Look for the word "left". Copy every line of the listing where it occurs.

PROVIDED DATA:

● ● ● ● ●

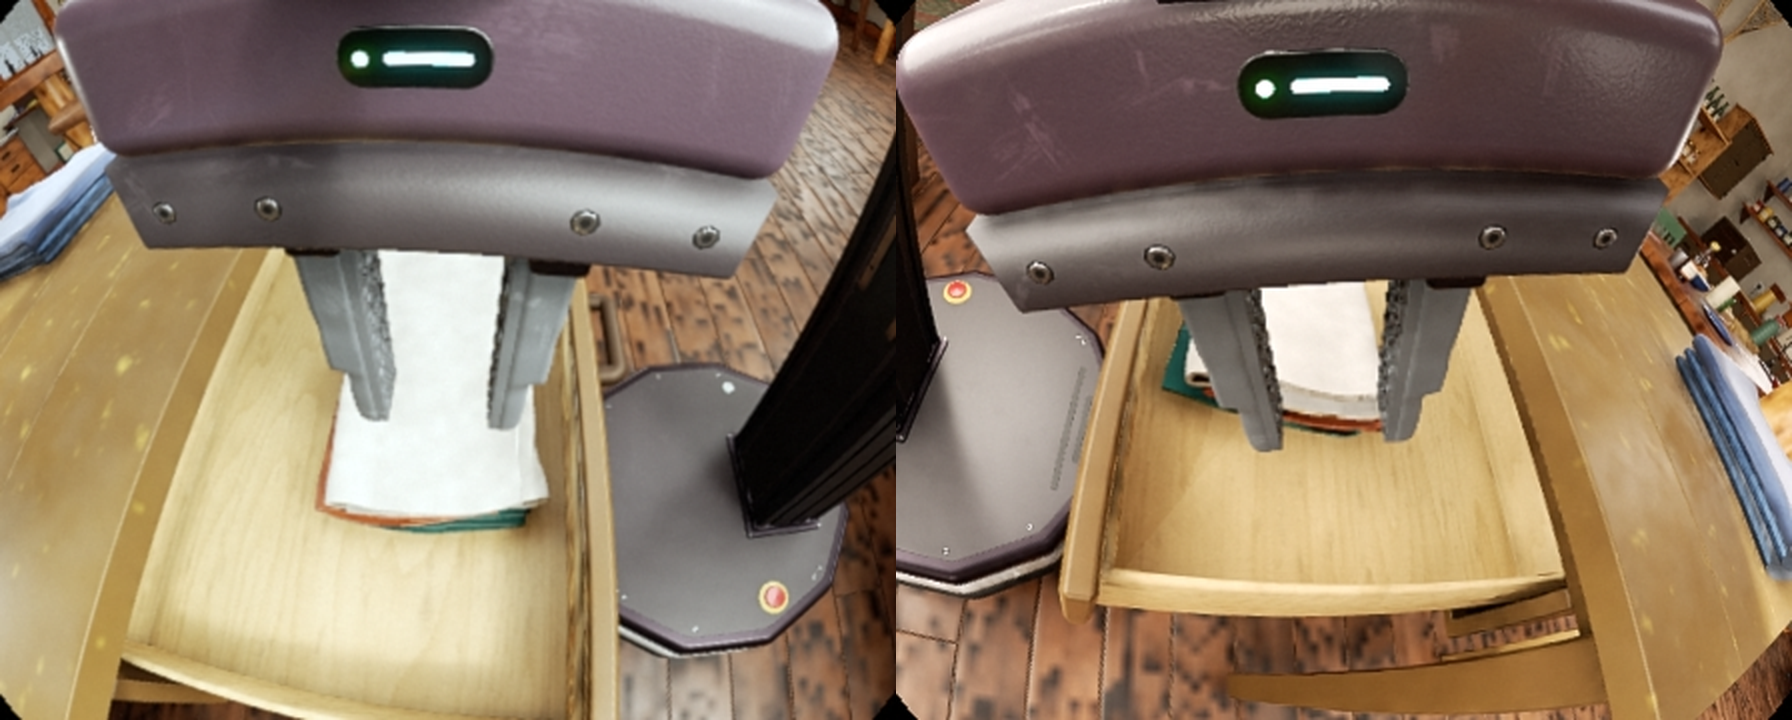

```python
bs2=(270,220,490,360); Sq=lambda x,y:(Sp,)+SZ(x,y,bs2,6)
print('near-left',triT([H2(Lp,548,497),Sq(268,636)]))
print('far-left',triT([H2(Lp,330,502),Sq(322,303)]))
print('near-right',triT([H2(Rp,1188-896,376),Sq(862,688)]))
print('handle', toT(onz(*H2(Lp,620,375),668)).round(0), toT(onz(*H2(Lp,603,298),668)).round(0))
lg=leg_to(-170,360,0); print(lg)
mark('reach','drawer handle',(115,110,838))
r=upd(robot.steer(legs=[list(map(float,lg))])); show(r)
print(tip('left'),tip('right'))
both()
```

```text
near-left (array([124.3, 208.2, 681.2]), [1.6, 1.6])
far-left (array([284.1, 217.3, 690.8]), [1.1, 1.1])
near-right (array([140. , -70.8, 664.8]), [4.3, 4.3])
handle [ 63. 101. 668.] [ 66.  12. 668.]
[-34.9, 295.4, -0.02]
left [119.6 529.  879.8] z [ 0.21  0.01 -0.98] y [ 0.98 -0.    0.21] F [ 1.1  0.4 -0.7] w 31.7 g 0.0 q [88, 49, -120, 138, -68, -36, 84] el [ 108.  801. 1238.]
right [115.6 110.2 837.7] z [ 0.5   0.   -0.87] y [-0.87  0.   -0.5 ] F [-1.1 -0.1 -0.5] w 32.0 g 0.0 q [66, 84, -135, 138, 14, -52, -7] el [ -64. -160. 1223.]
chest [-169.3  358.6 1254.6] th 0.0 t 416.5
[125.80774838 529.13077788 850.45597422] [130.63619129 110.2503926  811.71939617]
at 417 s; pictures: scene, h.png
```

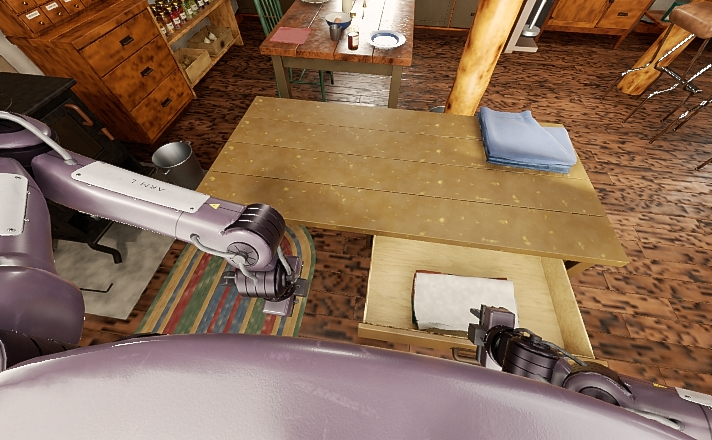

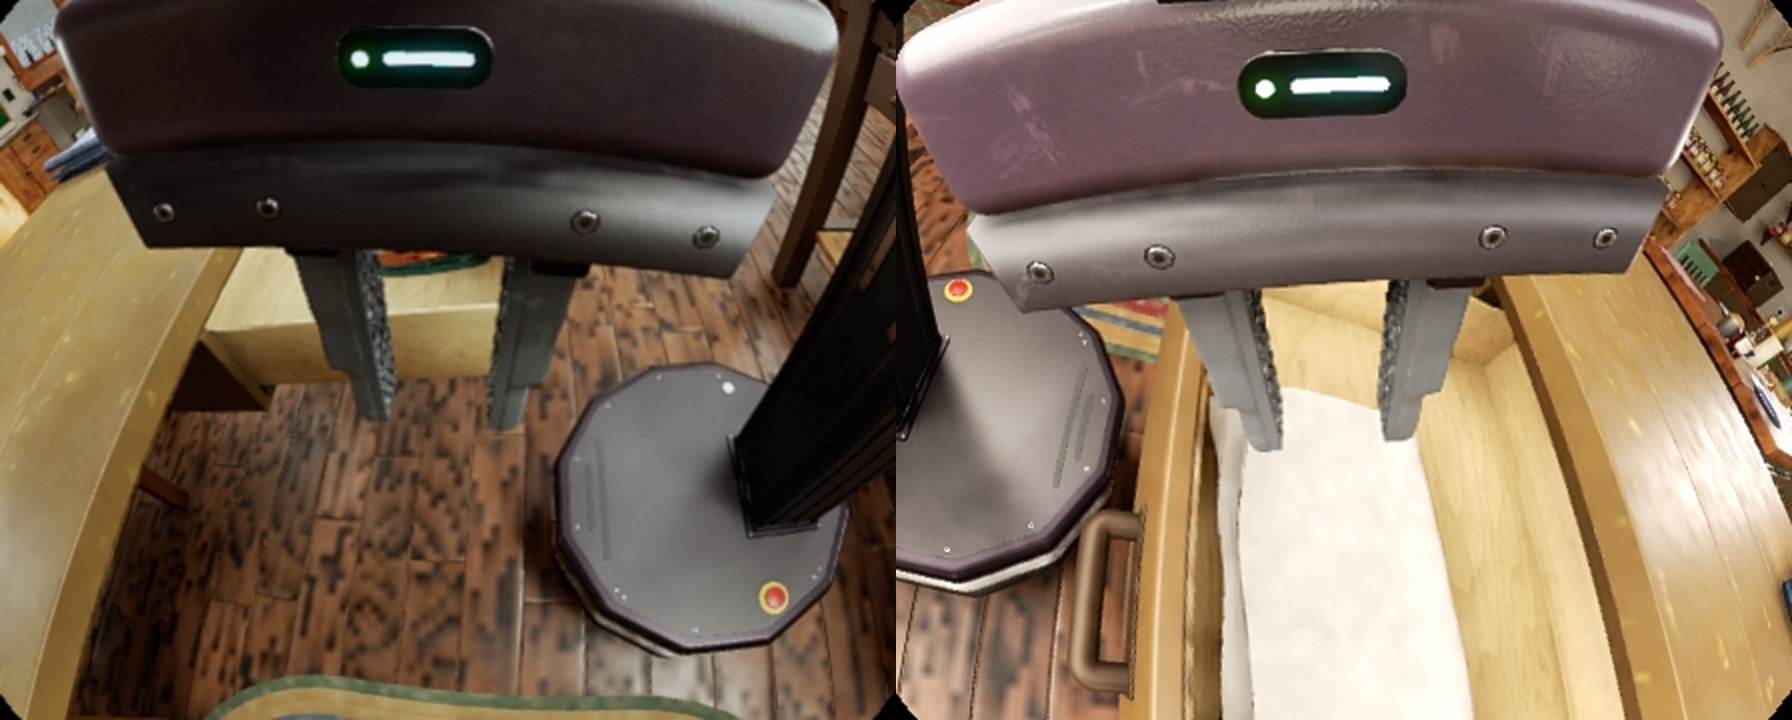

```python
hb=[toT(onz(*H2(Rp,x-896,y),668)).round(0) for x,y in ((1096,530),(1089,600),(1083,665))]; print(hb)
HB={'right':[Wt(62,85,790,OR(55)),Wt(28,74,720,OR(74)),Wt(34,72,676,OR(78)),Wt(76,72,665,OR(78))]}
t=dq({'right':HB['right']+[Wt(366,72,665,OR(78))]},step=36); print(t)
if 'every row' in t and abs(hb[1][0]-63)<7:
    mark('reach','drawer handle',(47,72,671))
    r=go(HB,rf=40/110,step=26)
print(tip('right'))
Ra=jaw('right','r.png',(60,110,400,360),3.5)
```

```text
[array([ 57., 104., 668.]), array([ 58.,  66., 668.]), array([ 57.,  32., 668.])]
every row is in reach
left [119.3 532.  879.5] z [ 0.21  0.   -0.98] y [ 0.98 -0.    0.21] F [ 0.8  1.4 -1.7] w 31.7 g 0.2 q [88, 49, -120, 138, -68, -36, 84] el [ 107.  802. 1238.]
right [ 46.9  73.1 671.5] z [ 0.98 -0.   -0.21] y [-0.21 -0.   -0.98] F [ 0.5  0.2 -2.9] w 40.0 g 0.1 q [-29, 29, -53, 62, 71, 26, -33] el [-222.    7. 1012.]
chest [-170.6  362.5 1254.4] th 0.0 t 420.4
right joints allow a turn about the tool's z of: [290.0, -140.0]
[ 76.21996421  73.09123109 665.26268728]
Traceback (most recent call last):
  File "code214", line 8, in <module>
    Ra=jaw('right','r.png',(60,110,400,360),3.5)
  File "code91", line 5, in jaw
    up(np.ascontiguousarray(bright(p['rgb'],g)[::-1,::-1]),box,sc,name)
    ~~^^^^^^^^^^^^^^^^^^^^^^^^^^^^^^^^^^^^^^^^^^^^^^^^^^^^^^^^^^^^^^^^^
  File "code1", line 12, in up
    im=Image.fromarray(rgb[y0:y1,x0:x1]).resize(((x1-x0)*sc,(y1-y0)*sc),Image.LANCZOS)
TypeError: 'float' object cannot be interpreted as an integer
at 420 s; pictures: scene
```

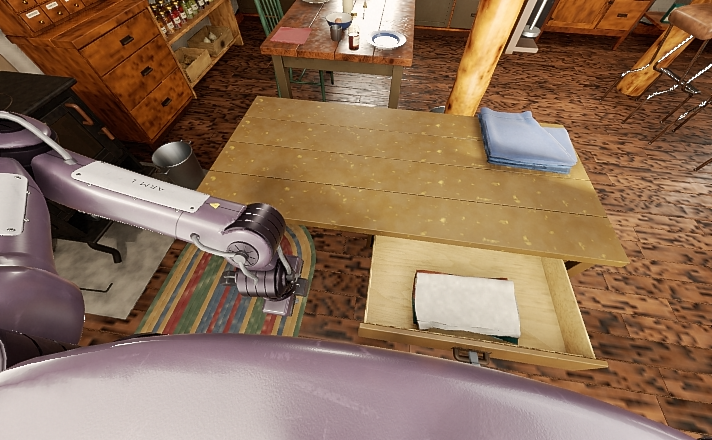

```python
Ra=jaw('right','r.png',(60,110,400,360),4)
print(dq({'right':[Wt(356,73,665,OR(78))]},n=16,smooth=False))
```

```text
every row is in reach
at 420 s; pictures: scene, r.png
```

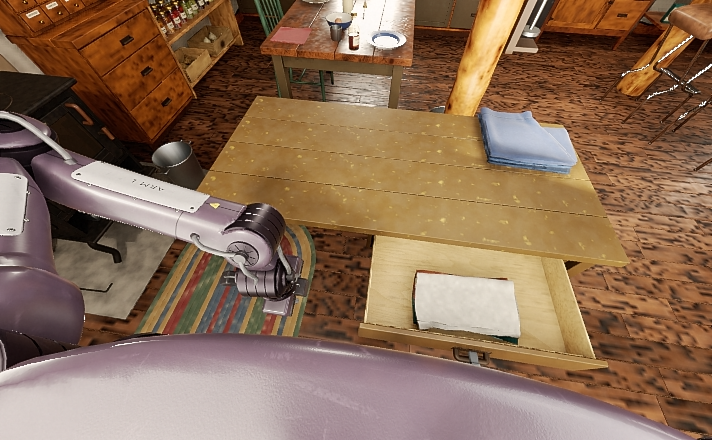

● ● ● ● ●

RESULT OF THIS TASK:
print('near-left',triT([H2(Lp,548,497),Sq(268,636)]))
print('far-left',triT([H2(Lp,330,502),Sq(322,303)]))
print(tip('left'),tip('right'))
near-left (array([124.3, 208.2, 681.2]), [1.6, 1.6])
far-left (array([284.1, 217.3, 690.8]), [1.1, 1.1])
left [119.6 529.  879.8] z [ 0.21  0.01 -0.98] y [ 0.98 -0.    0.21] F [ 1.1  0.4 -0.7] w 31.7 g 0.0 q [88, 49, -120, 138, -68, -36, 84] el [ 108.  801. 1238.]
left [119.3 532.  879.5] z [ 0.21  0.   -0.98] y [ 0.98 -0.    0.21] F [ 0.8  1.4 -1.7] w 31.7 g 0.2 q [88, 49, -120, 138, -68, -36, 84] el [ 107.  802. 1238.]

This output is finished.